De inspectie heeft de factsheet opgesteld naar aanleiding van het rapport van de Landelijke
Commissie Gedragscode (hierna: Landelijke Commissie) over het voorbereidend jaar2. In mijn brief van 7 januari 2021, heb ik dit onderzoek aangekondigd.3 In deze brief geef ik een korte inhoudelijke reactie op de factsheet en schets ik
de maatregelen die ik tref.
De insteek in het overzicht van de inspectie is breder dan de instroom in het voorbereidend
jaar. In de factsheet gaat de inspectie in op alle instroom van niet-EER studenten
in de wo-bachelor met mogelijk een diploma onder vwo-niveau. Een deel van hen heeft
een voorbereidend jaar gedaan. Een ander deel heeft een jaar of langer hoger onderwijs
in eigen land afgerond of een toelatingsexamen gehaald en is daarmee (direct) toelaatbaar
tot het Nederlandse hoger onderwijs. Dit laatste is bijvoorbeeld vaak het geval op
grond van het bilaterale verdrag tussen Nederland en China: deze studenten zijn toelaatbaar,
als in eigen land een toelatingsexamen voor een Chinese universiteit is gedaan en
een toelatingsbewijs kan worden overlegd.4
De conclusie van de inspectie, dat sprake is van ongelijke behandeling van groepen
studenten bij de toelating tot het wetenschappelijk onderwijs, waardoor het risico
bestaat dat Nederlandse havisten benadeeld worden, behoeft nuancering. Het gaat hier
niet om gelijke gevallen. De inspectie doelt specifiek op het feit dat voor Nederlandse
havisten geen mogelijkheid bestaat tot het volgen van een voorbereidend jaar zoals
dat aan bepaalde groepen niet-EER studenten wordt aangeboden. De onderwijssystemen
van de betrokken landen zijn heel verschillend. Voor de aankomende Nederlandse en
voor de niet-EER studenten staan verschillende routes open naar het (Nederlandse)

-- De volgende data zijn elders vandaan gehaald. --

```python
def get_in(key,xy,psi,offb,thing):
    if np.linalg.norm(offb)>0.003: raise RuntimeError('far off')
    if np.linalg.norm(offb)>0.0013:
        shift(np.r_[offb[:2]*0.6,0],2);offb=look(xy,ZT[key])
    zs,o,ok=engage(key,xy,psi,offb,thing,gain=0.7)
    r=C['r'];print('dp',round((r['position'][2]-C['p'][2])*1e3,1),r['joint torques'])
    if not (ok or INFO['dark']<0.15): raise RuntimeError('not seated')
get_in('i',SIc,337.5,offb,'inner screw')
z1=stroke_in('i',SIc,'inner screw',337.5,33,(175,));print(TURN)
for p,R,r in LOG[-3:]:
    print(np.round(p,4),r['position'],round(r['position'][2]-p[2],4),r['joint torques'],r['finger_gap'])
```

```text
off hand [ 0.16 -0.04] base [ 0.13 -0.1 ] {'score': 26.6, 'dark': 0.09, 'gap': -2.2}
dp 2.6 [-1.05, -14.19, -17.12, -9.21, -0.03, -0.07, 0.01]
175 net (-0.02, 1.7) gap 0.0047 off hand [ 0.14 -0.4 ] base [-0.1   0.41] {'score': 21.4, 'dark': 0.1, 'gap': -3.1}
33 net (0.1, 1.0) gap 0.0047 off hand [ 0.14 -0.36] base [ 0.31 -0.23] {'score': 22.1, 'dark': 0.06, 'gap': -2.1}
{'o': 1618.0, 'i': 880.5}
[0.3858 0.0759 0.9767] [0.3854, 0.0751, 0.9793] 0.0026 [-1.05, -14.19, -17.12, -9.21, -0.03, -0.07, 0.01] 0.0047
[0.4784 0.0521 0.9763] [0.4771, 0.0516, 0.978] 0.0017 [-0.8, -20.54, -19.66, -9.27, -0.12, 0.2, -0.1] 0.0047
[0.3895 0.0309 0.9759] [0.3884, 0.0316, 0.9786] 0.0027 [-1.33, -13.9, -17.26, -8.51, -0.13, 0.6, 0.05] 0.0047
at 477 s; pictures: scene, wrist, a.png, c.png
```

wetenschappelijk onderwijs. Voor Nederlandse havisten bestaan wel degelijk alternatieven:
zij kunnen instromen in het wetenschappelijk onderwijs via bijvoorbeeld het halen
van een vwo-diploma (via de reguliere weg of in één jaar via private onderwijsaanbieders)
of een hbo-propedeuse.
Het Nederlandse systeem met een onderscheid tussen havo en vwo, bestaat in veel landen
niet. De Landelijke Commissie Gedragscode heeft in haar rapport vorig jaar ook niet
gepleit voor het afschaffen van het voorbereidend jaar voor niet-EER studenten: «In
een groot aantal landen is een 5-jarige, algemeen vormende secundaire opleiding het
hoogst haalbare niveau van voortgezet onderwijs, dat naar Nederlandse maatstaven gewaardeerd
wordt op havoniveau. Ook de beste aankomende studenten uit deze landen bevinden zich
in een dergelijke situatie, terwijl deze wellicht een bijdrage kunnen leveren aan
de international classrooms van het Nederlandse hoger onderwijs.» De Landelijke Commissie
deed wel de aanbevelingen om selectiever te zijn en heldere criteria op te stellen
voor het voorbereidend programma.
Het voorbereidend jaar is bovendien niet alleen bedoeld voor het wegwerken van deficiënties,
maar ook om deze niet-EER studenten te laten wennen aan de Nederlandse onderwijsmethodiek.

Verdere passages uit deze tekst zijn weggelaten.